Purely from the perspective of abstraction, there is no reason you must be limited to learning a latent representation that is composed of independent Gaussians. However, the computational side seems challenging.
The standard VAE encoder for a single sample produces latent parameters $(\mu, \sigma)$ its input. Then it uses the re-parameterization trick to draw random samples from that distribution. There are $d$ elements in each of $\mu$ and $\sigma$ so the total number of latent parameters is $2d$.
An alternative model that includes a covariance matrix would need some method to produce a covariance matrix, so the output of the encoder is $(\mu, \Sigma)$.
If your latent space has dimension $d$, you're doing inference on each of the $d$ elements of $\mu$ and each of the $\frac{d(d+1)}{2}$ elements of $\Sigma$ (because $\Sigma$ is symmetric by definition), for a total of $\frac{d(d+3)}{2}$ elements. Any time you have more than 1 latent dimension, the covariance matrix model will have more latent parameters to learn compared to the diagonal model.
Furthermore, the multivariate normal distribution requires that $\Sigma$ be positive definite, so we must somehow guarantee that, for each sample, we generate a PD matrix. (Using an alternative strategy, such as factorizing into standard deviations and correlation matrix $\Omega$, i.e. $\Sigma = (\sigma I) \Omega (\sigma I)$, will increase the number of effective parameters without solving the PD problem, since now we must guarantee that $\Omega$ is PD.)
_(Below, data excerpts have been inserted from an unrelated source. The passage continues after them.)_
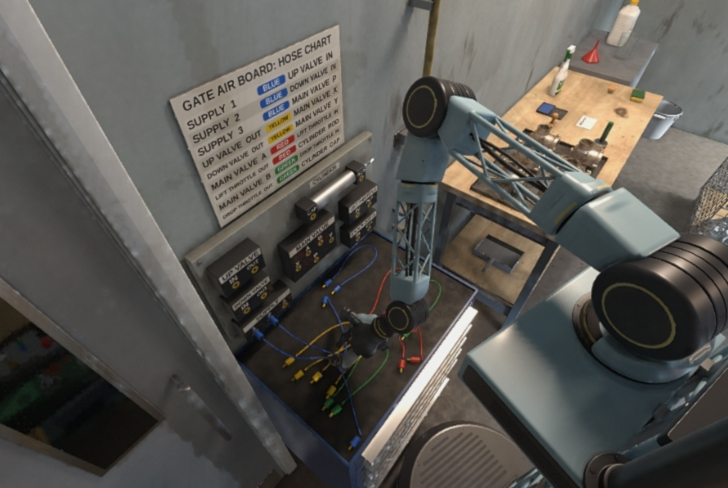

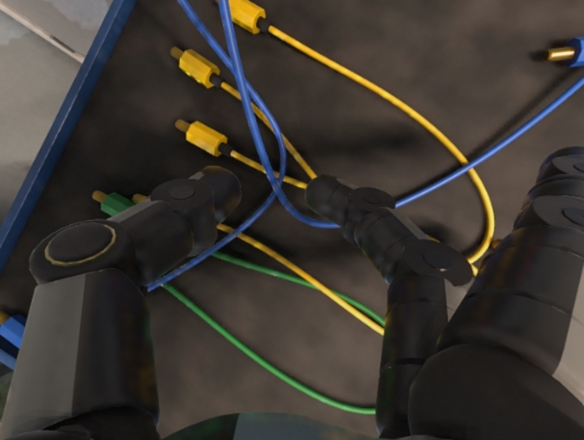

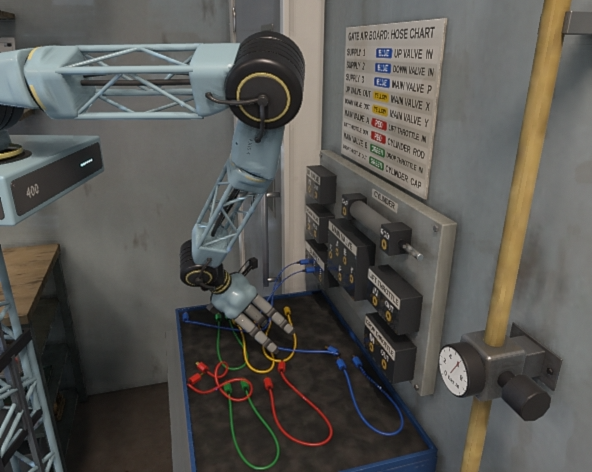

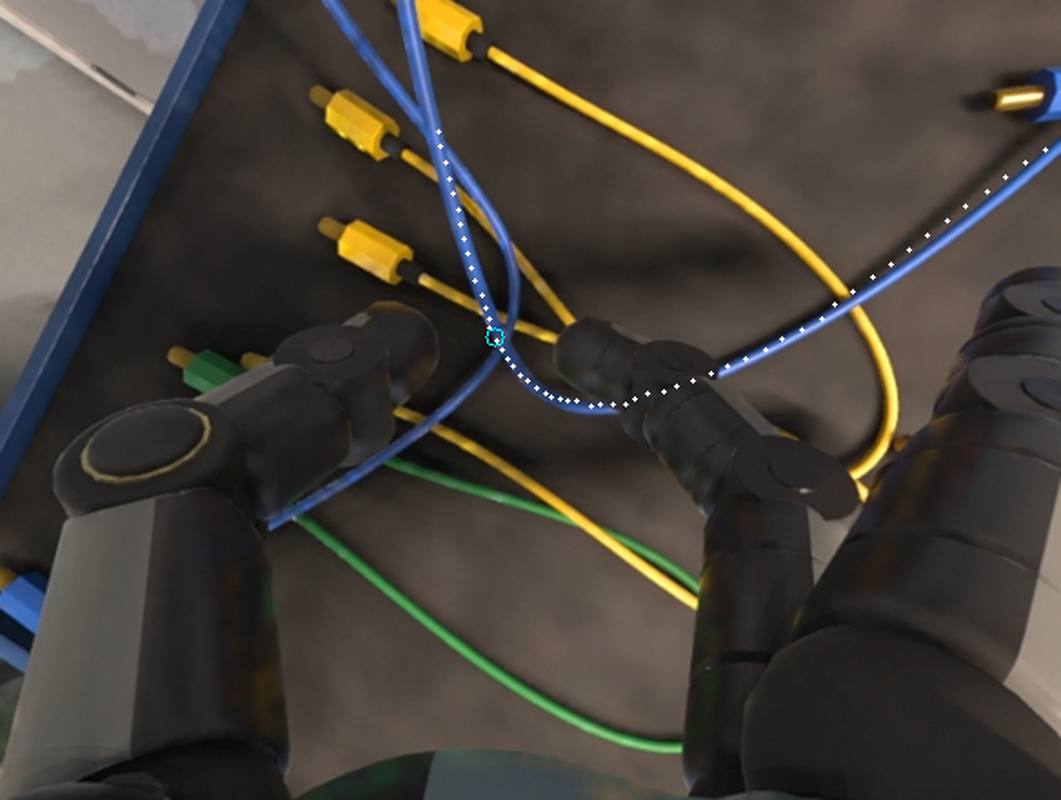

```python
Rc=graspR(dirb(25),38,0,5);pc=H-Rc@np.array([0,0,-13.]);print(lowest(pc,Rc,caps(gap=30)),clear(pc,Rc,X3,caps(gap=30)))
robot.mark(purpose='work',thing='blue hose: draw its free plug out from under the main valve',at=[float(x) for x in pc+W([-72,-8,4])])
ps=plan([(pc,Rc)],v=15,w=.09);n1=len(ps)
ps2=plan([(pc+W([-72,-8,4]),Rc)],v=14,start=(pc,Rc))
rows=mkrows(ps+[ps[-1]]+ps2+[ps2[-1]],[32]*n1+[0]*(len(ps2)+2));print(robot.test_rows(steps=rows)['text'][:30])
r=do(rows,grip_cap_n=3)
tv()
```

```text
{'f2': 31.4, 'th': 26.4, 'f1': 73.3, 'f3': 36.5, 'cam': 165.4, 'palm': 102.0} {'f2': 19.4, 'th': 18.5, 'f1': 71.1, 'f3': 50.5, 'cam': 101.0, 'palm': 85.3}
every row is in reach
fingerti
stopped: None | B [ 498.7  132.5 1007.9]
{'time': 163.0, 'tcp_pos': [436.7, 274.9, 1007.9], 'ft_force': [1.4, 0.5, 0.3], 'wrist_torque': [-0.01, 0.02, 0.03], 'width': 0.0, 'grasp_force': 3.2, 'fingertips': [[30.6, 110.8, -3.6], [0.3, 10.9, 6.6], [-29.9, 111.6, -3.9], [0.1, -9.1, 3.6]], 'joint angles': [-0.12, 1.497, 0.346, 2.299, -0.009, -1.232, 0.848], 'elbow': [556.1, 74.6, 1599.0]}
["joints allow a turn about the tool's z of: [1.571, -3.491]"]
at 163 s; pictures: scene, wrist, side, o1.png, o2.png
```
Additionally, we must also be able to backprop that procedure so that the encoder weights can be updated. This may or may not be possible, depending on the strategy used to generate $\Sigma$ and draw a deviate from the multivariate Gaussian.
These three issues -- more parameters, assuring differentiability, positive definiteness -- are challenging.
If you're contemplating undertaking research to overcome these challenges, that's great! But one must ask, why is this a good model? What problems does it solve which are not solved by the diagonal Gaussian VAE model, or an alternative non-Gaussian VAE model (e.g. a Dirichlet VAE)?
A: I'm working on something like this now. 
Let's say the researcher wants a full covariance latent variable $Z ~ N(mu, \Sigma)$. Like the multiplication trick from VAE, we can have a matrix multiplication trick. Still sample from a high dimensional unit Gaussian, $e \sim N(0, I)$. 
There is this property of linear transformations of high D Gaussians: https://www.statlect.com/probability-distributions/normal-distribution-linear-combinations#hid2. If we want the transformed covariance to be $\Sigma$, we have to hit $e$ with the matrix square root of the proposal covariance $\Sigma^{1/2}e \sim N(0, \Sigma)$. 
Someone above pointed out that $\Sigma$ must be symmetric positive definite. This can be modeled as a sum of rank 1 matrices, formed as the outer product of each component vector. This is a sum of quadratic forms, so we know it will at least be positive semidefinite. To get positive definite, we have to choose a sufficient number of component vectors. By CLT (> 30 components), the off diagonal entries will be zero mean Gaussian, while the main diagonal remains positive. The number of components needed in practice might depend on other factors. 
I tried this with MNIST and got decent results. There might be a way to enforce PD by parametrizing $\Sigma$ with Inverse Wishart prior, but that also requires one of the parameters to be a symmetric PD matrix. 
A: A variational autoencoder is based on variational inference. The zero covariance is an assumption, mean-field variational family, which makes optimization easier, since the latent variables are independent.
Check chapter 2.3 of this paper: https://arxiv.org/abs/1601.00670
They also briefly dive into other families:

One way to expand the family is to add dependencies
  between the variables (Saul and Jordan, 1996; Barber and Wiegerinck, 1999); this is called structured variational inference.